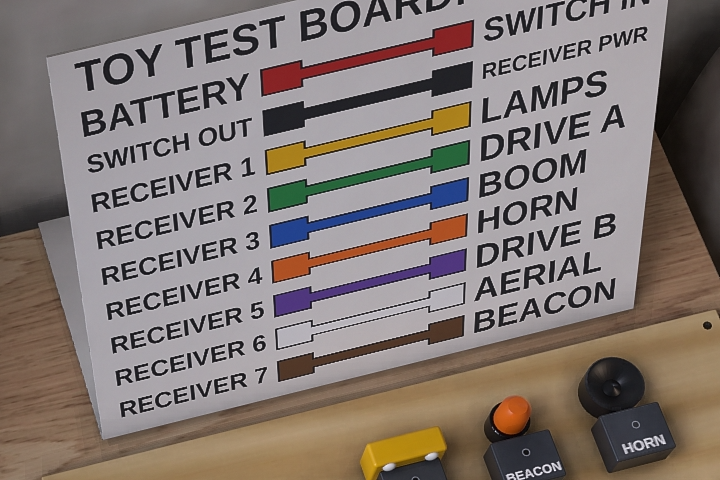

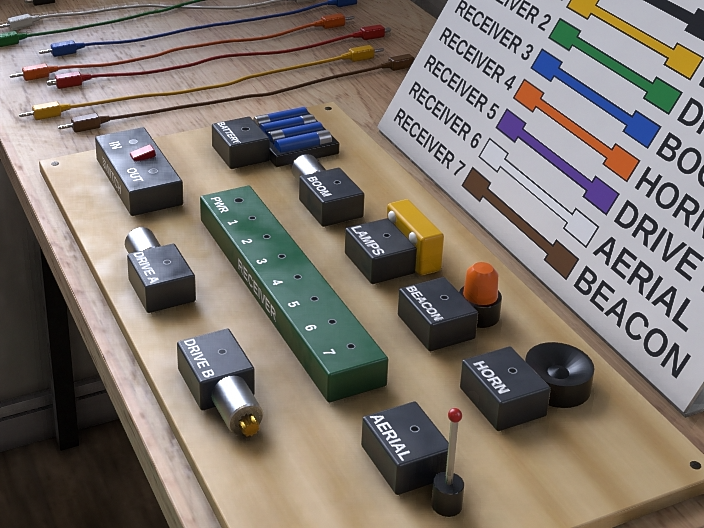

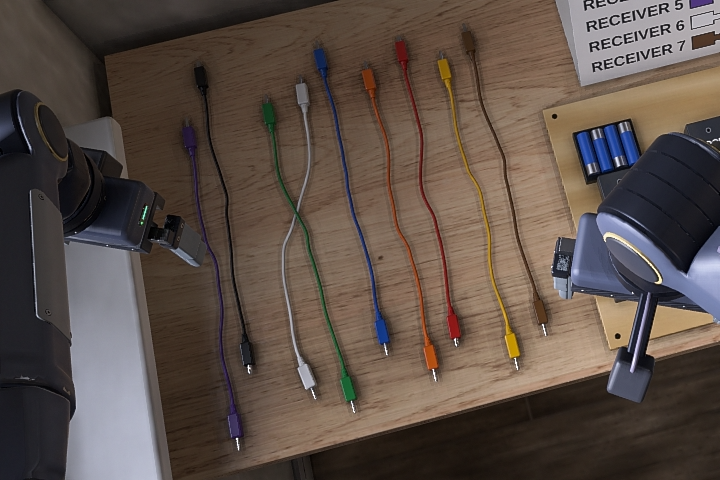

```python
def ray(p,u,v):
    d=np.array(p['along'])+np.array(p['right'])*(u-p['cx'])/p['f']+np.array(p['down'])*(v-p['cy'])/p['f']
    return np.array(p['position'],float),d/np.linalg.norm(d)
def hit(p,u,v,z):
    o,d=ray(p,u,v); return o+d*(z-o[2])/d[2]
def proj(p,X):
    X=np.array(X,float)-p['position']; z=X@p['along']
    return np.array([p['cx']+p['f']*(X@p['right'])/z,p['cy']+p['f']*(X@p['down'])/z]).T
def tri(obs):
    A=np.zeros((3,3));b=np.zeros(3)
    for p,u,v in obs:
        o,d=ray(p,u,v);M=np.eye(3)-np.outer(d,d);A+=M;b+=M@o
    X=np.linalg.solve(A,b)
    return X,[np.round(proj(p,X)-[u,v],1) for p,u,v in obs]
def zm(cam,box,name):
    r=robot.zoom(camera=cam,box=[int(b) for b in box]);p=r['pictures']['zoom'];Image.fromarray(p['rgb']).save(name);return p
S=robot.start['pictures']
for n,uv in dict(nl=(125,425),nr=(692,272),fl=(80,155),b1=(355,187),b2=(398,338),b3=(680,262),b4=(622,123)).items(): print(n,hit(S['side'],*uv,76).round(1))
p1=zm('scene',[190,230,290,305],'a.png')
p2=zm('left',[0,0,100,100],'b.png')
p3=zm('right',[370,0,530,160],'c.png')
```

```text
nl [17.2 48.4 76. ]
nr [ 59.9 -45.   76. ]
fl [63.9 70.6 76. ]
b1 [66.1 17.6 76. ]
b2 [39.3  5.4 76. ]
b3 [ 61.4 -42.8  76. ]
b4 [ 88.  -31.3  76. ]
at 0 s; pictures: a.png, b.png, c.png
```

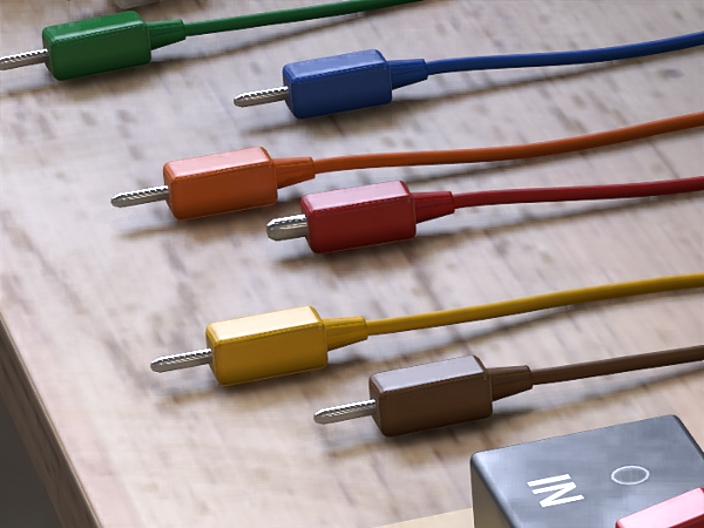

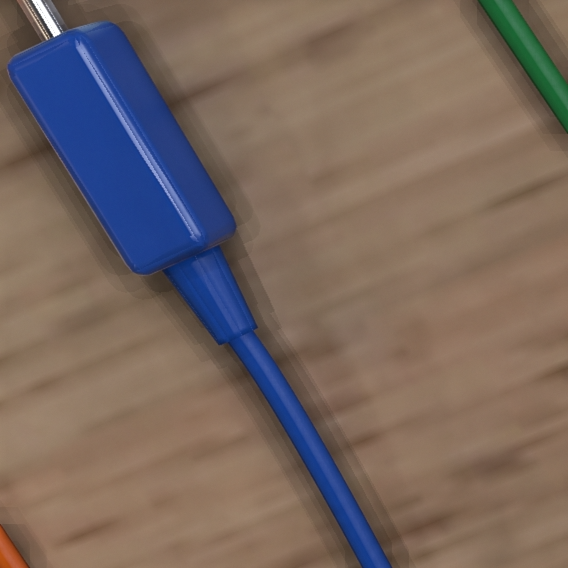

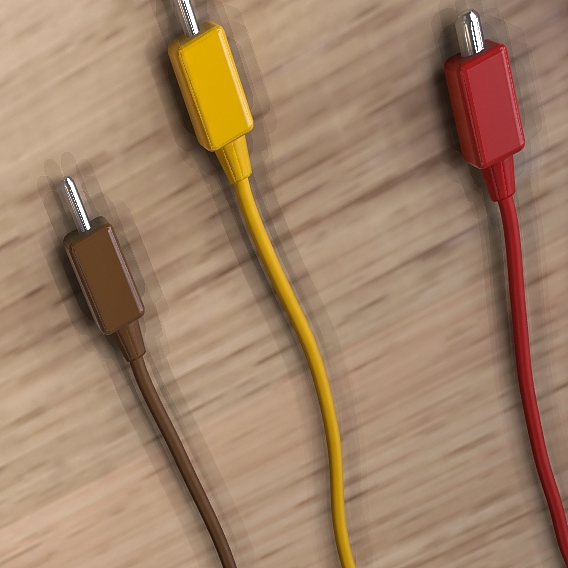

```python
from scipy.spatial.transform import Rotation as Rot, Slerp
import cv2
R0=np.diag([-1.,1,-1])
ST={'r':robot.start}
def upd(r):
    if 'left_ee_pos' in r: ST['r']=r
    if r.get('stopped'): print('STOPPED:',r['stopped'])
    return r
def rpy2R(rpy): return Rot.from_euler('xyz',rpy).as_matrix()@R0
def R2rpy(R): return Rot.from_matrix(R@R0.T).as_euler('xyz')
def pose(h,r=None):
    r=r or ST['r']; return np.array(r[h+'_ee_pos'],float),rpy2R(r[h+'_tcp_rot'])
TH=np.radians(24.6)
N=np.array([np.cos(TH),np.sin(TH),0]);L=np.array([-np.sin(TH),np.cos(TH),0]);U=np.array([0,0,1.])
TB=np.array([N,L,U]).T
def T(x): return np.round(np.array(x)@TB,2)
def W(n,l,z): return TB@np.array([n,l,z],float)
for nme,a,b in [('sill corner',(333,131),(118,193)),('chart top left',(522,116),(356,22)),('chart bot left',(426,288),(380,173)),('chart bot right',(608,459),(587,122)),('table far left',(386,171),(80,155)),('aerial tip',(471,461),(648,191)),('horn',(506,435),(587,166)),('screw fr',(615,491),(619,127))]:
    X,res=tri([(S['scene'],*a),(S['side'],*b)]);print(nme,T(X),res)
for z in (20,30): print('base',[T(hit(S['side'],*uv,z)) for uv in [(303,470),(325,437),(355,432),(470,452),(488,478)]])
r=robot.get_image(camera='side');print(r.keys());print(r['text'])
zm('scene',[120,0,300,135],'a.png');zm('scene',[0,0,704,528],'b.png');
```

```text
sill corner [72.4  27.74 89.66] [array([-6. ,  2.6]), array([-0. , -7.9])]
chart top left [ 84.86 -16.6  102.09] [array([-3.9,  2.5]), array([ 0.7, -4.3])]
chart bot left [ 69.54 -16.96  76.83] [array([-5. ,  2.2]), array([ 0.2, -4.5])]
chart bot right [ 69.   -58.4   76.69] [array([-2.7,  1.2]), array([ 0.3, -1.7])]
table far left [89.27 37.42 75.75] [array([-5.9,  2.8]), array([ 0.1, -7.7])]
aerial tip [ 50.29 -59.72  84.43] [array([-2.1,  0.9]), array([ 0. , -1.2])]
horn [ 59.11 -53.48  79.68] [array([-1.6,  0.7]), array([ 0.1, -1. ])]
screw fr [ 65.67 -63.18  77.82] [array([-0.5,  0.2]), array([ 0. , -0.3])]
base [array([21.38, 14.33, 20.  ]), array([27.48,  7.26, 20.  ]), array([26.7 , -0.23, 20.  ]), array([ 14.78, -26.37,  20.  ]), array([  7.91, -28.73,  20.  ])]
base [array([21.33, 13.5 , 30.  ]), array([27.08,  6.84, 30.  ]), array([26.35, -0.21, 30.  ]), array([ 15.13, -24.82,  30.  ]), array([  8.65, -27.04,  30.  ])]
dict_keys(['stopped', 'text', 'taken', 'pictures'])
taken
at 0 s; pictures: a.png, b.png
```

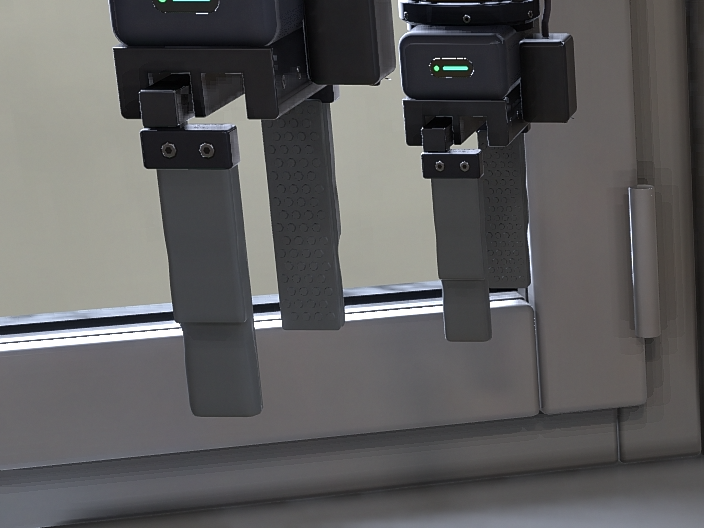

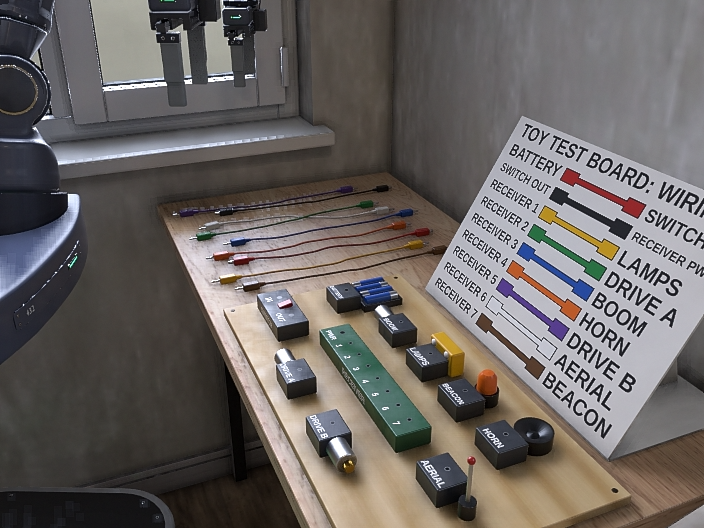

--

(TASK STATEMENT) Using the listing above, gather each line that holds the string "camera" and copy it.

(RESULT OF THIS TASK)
    r=robot.zoom(camera=cam,box=[int(b) for b in box]);p=r['pictures']['zoom'];Image.fromarray(p['rgb']).save(name);return p
r=robot.get_image(camera='side');print(r.keys());print(r['text'])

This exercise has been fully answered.